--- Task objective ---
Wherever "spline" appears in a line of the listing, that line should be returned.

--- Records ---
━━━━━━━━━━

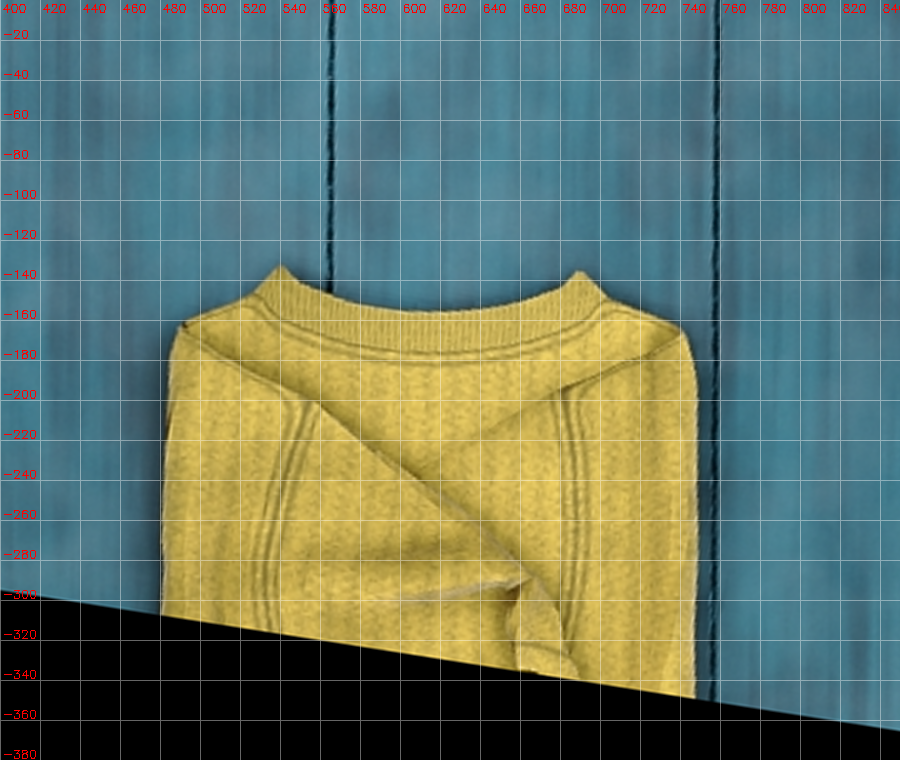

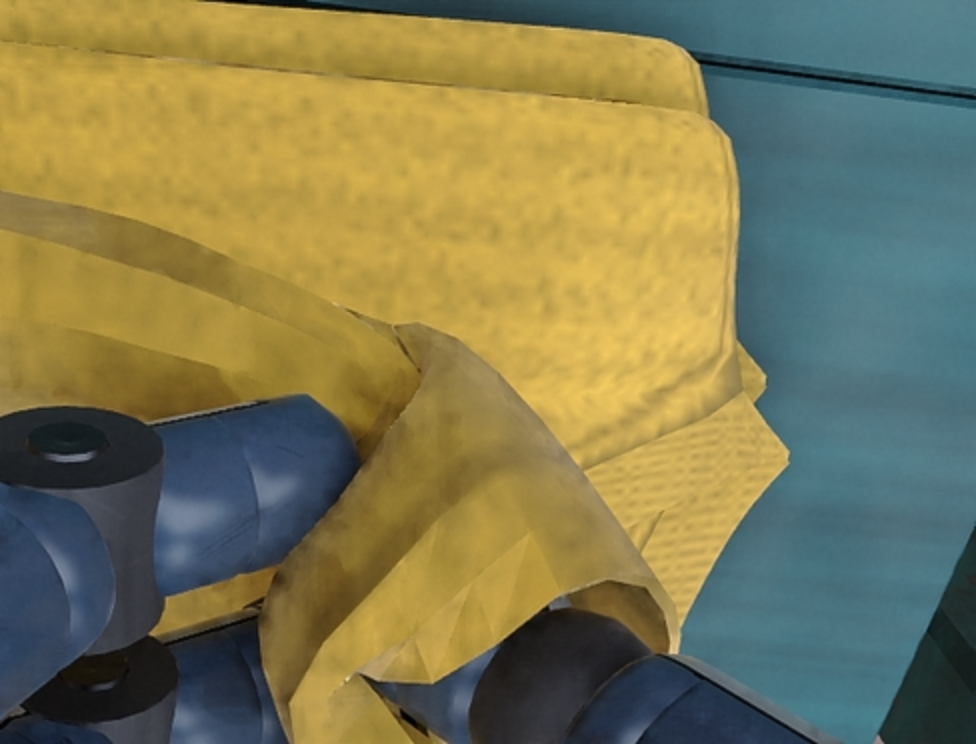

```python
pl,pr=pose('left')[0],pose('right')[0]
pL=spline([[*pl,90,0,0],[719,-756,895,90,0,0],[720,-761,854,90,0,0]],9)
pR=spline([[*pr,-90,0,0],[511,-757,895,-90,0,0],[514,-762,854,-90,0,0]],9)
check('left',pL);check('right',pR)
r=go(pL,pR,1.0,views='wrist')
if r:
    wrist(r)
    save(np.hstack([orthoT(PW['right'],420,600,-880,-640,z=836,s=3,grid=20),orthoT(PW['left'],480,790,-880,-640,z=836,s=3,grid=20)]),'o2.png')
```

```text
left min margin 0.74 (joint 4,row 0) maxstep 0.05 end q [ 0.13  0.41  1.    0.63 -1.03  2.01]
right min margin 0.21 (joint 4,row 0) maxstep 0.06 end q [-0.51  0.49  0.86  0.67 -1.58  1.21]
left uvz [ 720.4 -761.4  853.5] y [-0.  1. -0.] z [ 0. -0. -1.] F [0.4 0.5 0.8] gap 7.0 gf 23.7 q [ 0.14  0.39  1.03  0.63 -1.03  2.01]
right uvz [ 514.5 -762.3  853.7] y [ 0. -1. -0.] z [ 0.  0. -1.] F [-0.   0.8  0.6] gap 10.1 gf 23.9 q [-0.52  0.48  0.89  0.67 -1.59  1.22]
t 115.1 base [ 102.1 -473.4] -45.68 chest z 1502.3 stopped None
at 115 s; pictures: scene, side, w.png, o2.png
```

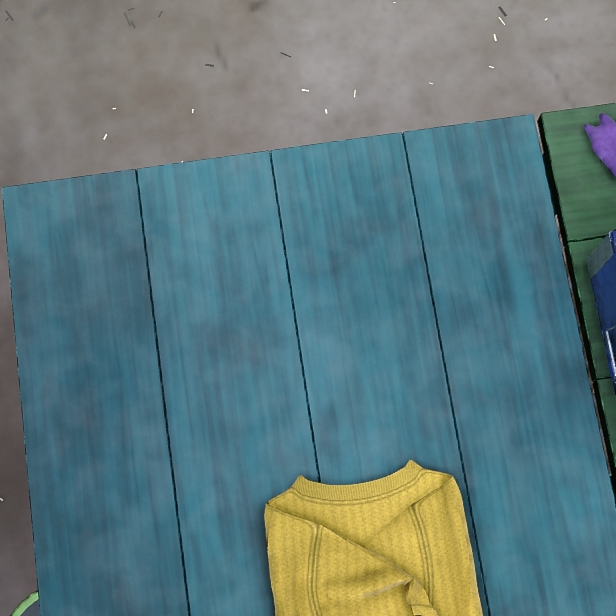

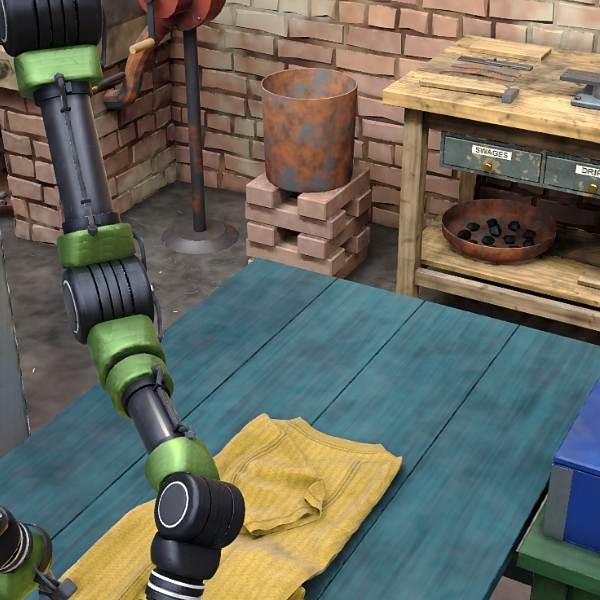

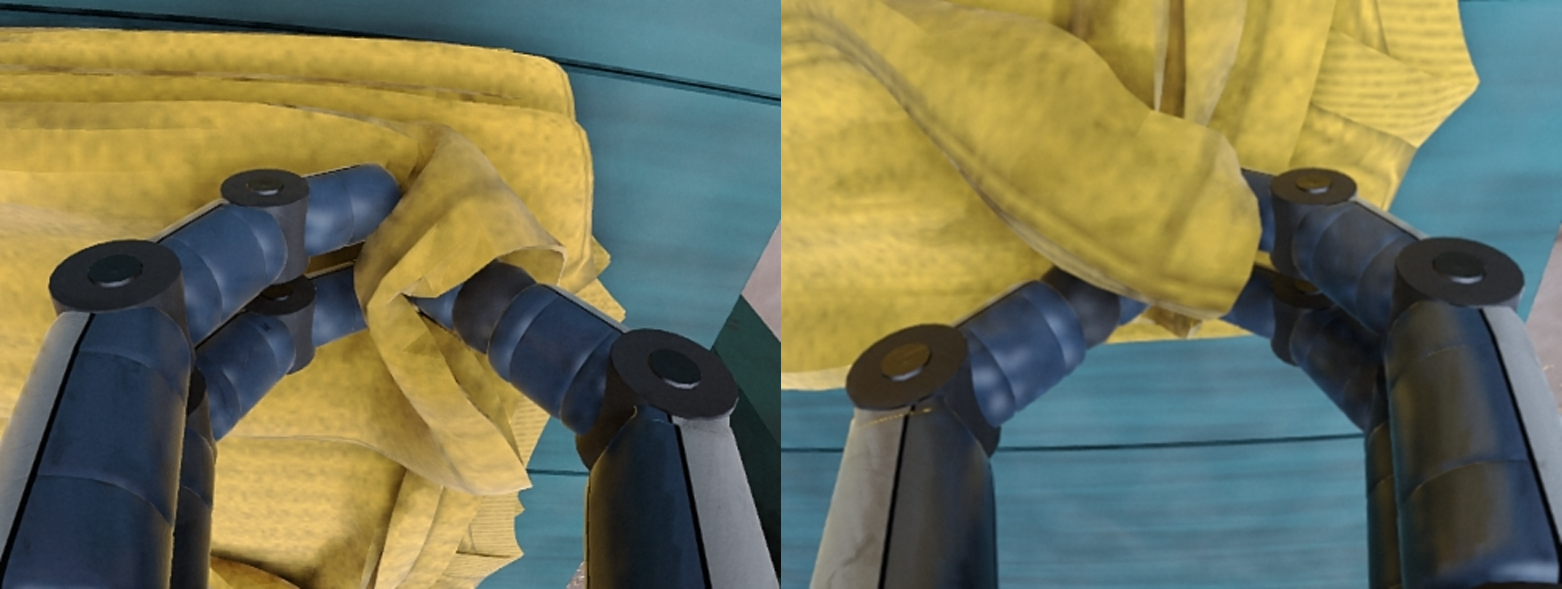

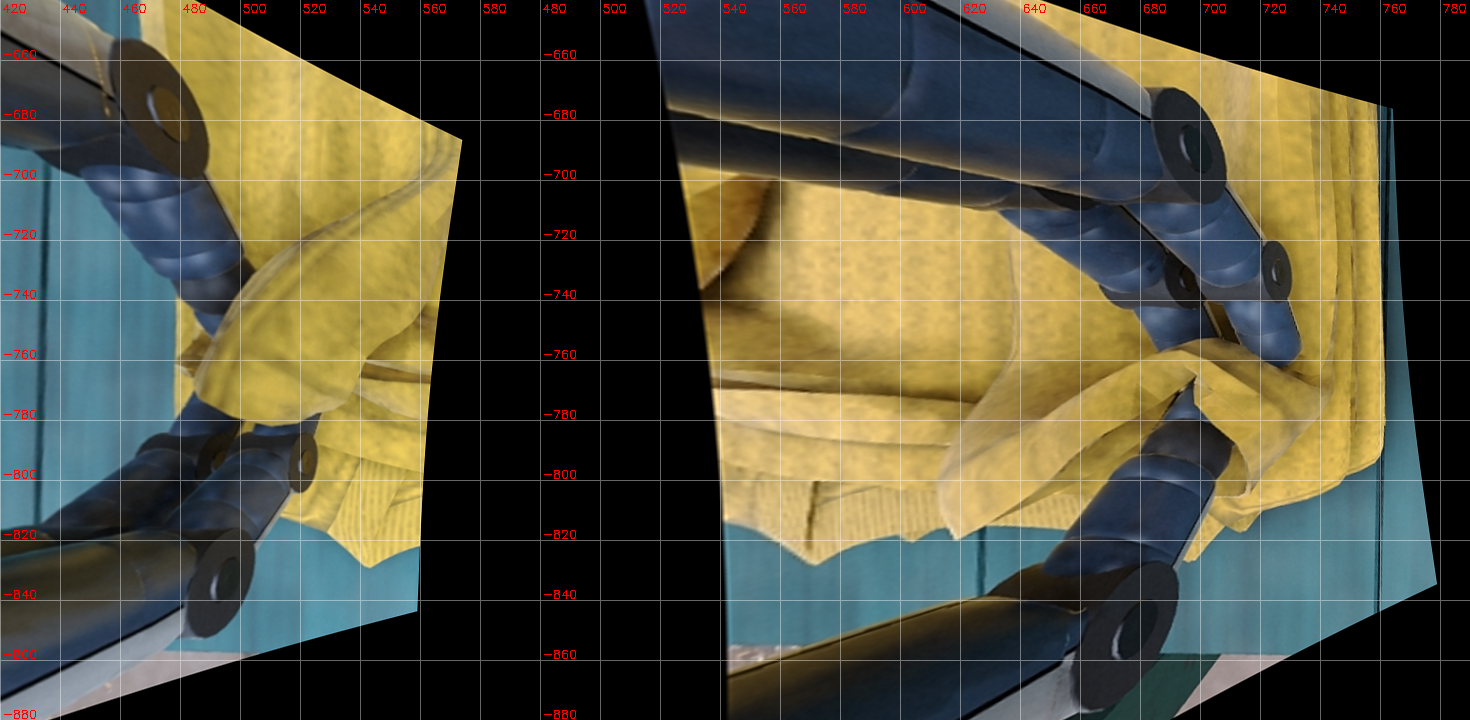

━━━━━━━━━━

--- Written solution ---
pL=spline([[*pl,90,0,0],[719,-756,895,90,0,0],[720,-761,854,90,0,0]],9)
pR=spline([[*pr,-90,0,0],[511,-757,895,-90,0,0],[514,-762,854,-90,0,0]],9)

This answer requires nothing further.